En revanche, l’intime conviction ne doit pas être entendue comme l’exercice d’un arbitraire, un processus décisionnel laissé à la discrétion du juge. Celui-ci en tenant compte des preuves qui lui ont été rapportées construit sa décision de manière cohérente et motivée. La loi prévoit d’ailleurs que tout jugement doit contenir des motifs et un dispositif. Ainsi, l’intime conviction du juge se forge de manière rationnelle, ce dernier dans sa décision, explique son raisonnement, précise comment il acquiert la certitude de l’innocence ou de la culpabilité du prévenu, ces motifs constituent le fondement du jugement. Sur ce point, en cas de recours, il sera vérifié la construction, la cohérence de la décision. Toutefois, force est de constater qu’en matière criminelle, cette exigence de justification des décisions n’est pas entièrement remplie. Les arrêts de cour d’assises ne sont pas motivés, seules les réponses du jury aux questions posées laissent entrevoir quelques éléments de la construction du verdict.

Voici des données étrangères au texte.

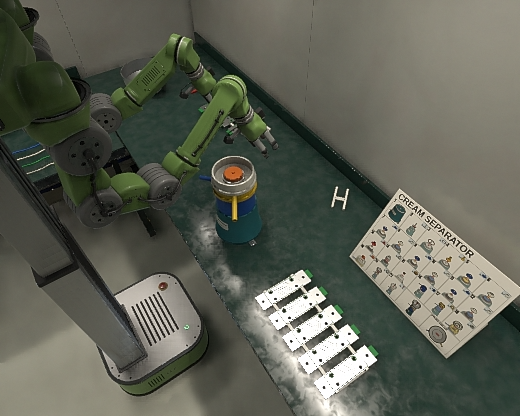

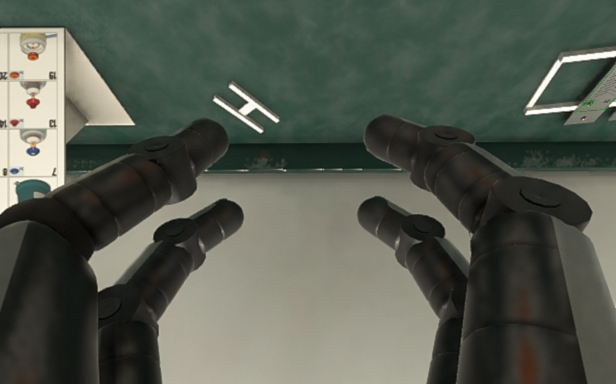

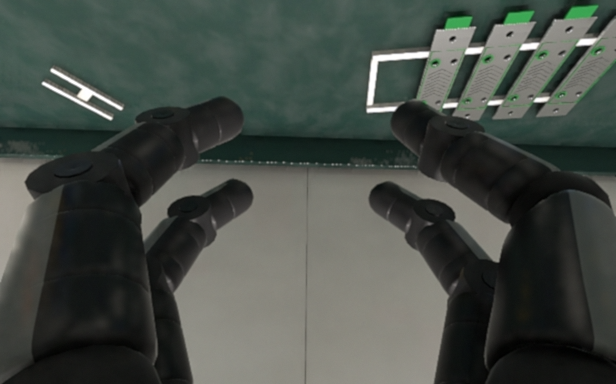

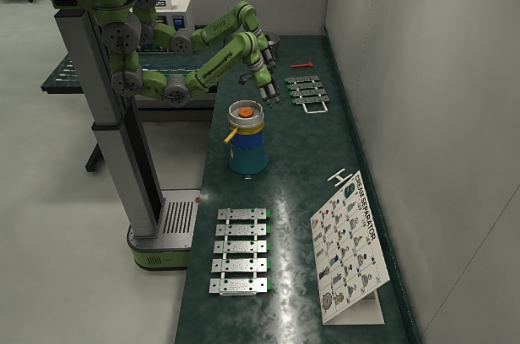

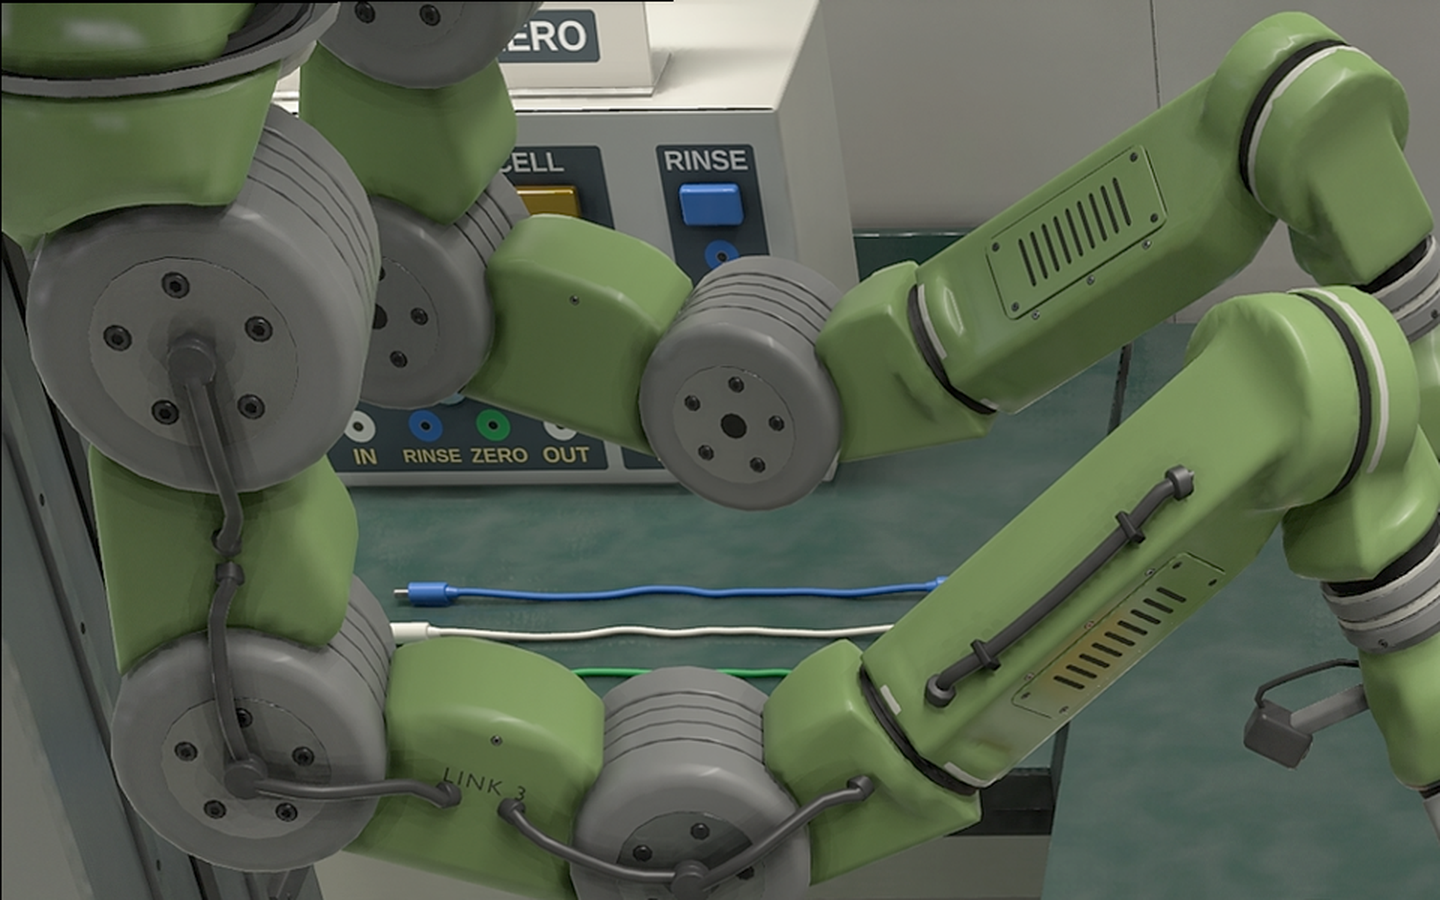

Exceptionnellement, des preuves légales vont s’imposer au juge, lorsque la loi prescrit l’appréciation de la preuve. Ainsi en est-il de certains procès-verbaux :
• Qui valent jusqu’à preuve contraire : le juge ne peut qu’admettre la force probante du procès verbal constatant l’infraction dès lors où aucune autre preuve ne vient en contester le contenu. Tel est le cas de la preuve des contraventions, ou encore de délits prévus dans des textes spéciaux (code de l’environnement, livre des procédures fiscales, code du travail…). Ces textes prévoient même le type de preuve contraire qui peut venir faire tomber cette force probante (la preuve contraire des contraventions ne peut être rapportée que par écrit ou par témoins).
• Qui valent jusqu’à inscription de faux : la contestation de la valeur probante de ces procès verbaux est alors particulièrement difficile puisqu’il faut démontrer la qualité de faux du document dans le cadre de la procédure très lourde d’inscription de faux. C’est le cas notamment d’infractions douanières ou encore d’infractions à la réglementation de la pêche fluviale.
• Si le procès verbal en principe n’est qu’un simple renseignement (sauf dans le cas où la loi en dispose autrement, les procès verbaux et les rapports constatant les délits ne valent qu’à titre de simples renseignements), dans les hypothèses visées ci dessus, sa force probante est renforcée et vient neutraliser l’intime conviction du juge.

Plus généralement, le juge ne peut fonder sa décision que sur des preuves qui lui sont apportées au cours des débats et contradictoirement discutées devant lui. Seules les preuves recueillies au cours de la procédure peuvent être retenues et à condition qu’elles aient été communiquées aux parties pour pouvoir être discutées.